Второй пирожок я съедаю неспешно – хватает на весь мой степенный путь вниз по лестнице; за это время я успеваю изучить последние надписи на стенах и добавить мелом свою. У меня огненный живот, потому что пирожки с густо наперченной картофельной начинкой тоже огненные. И язык у меня огненный, и мысли. И весь обхваченный этими мыслями двор – тоже огненный.
Я выхожу из подъезда прямо в огненный шар. Солнце в оранжевых брюках встало напротив, грудь у груди, и мглисто посверкивает, переливаясь, крапинками из туч.
Перебежав дорогу и детскую площадку, я взбегаю на пригорок, где рокочут в траве кузнечики и шныряют среди колючек ящерицы. Здесь я за ящерицами охочусь. Просовываю в развороченные рыхлые норы руку по локоть, прижимаю обитателей к земле, или к полу, или стене, как там у них это называется? – и ящерицам ничего не остается, как вцепиться мне мертвой хваткой челюстью в палец. А там уже я вытягиваю их из земли.
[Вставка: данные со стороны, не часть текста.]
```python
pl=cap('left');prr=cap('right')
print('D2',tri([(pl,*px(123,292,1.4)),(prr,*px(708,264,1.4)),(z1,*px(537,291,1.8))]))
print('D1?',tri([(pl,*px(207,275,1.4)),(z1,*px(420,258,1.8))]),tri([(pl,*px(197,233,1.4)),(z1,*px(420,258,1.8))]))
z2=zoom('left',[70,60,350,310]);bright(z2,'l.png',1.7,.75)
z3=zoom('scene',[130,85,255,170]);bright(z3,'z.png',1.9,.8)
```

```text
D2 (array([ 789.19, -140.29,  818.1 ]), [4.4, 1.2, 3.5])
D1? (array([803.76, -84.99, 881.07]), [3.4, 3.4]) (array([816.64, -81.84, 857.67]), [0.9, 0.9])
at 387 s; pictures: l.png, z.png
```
Но сейчас мне хочется петь, и ящерицам дарована свобода.
Капитан, капитан, улыбнитесь,Ведь улыбка это флаг корабля,Капитан, капитан, подтянитесь,Только смелым покоряются моря!Большой белый корпус, восемь этажей и три подъезда, покачиваясь незримо в синем воздухе, гудит, как пароход перед отправкой из гавани.
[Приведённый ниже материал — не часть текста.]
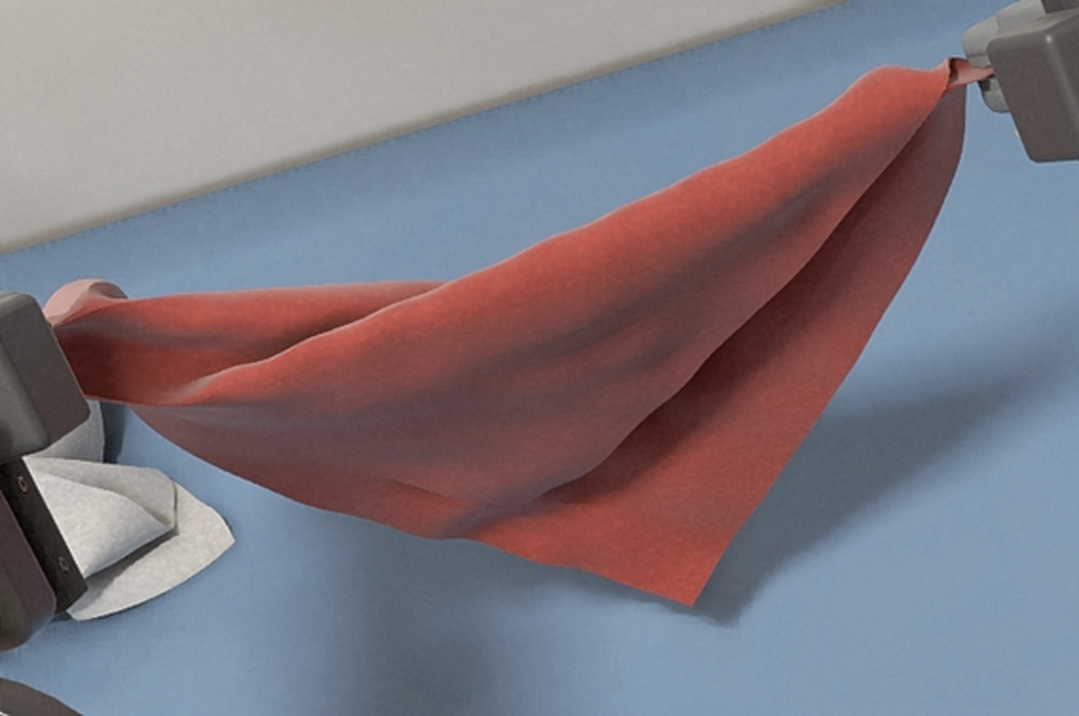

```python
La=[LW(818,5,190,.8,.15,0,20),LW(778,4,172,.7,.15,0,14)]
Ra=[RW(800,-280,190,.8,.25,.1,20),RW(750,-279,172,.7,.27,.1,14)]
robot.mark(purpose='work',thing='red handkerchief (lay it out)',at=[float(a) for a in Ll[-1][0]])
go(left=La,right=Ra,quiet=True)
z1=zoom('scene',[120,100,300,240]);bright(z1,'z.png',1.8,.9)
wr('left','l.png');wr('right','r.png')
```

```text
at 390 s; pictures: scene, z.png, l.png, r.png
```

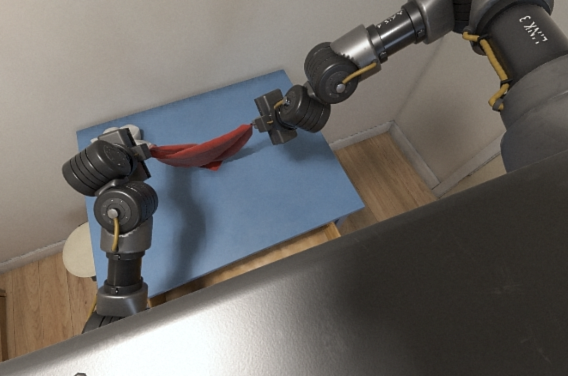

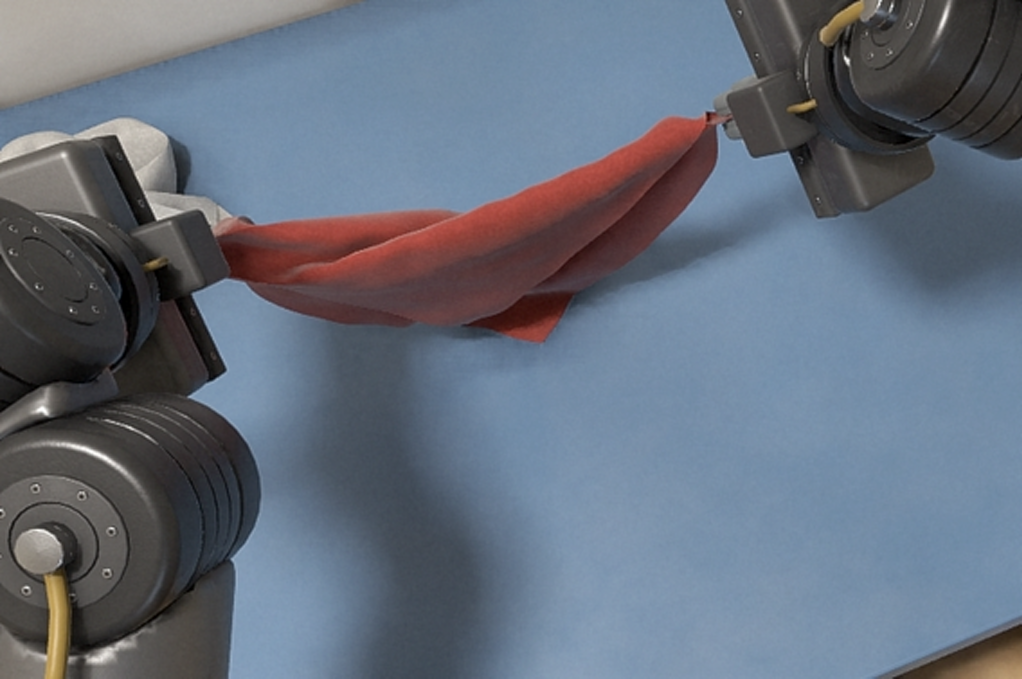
А может, это поезд с синими окнами. И он бьется о тьму шелестящими крыльями. Поезд – это гусеница на листке ночи. Он едет и спит. Спят все его пассажиры. И только внутри его – шелест и сквожение крыльев… Сквозь него идет проводник с фонарем – наш домоуправ без портфеля дядя Саша. Никто не назначал дядю Сашу управлять домом, но он заходит в корпус тогда, когда все остальные выходят. Все идут на работу, а дядя Саша уже искупался в Тбилисском море, сделал гимнастику, собрал в кучки мусор и поправил изгородь у саженца виноградной лозы.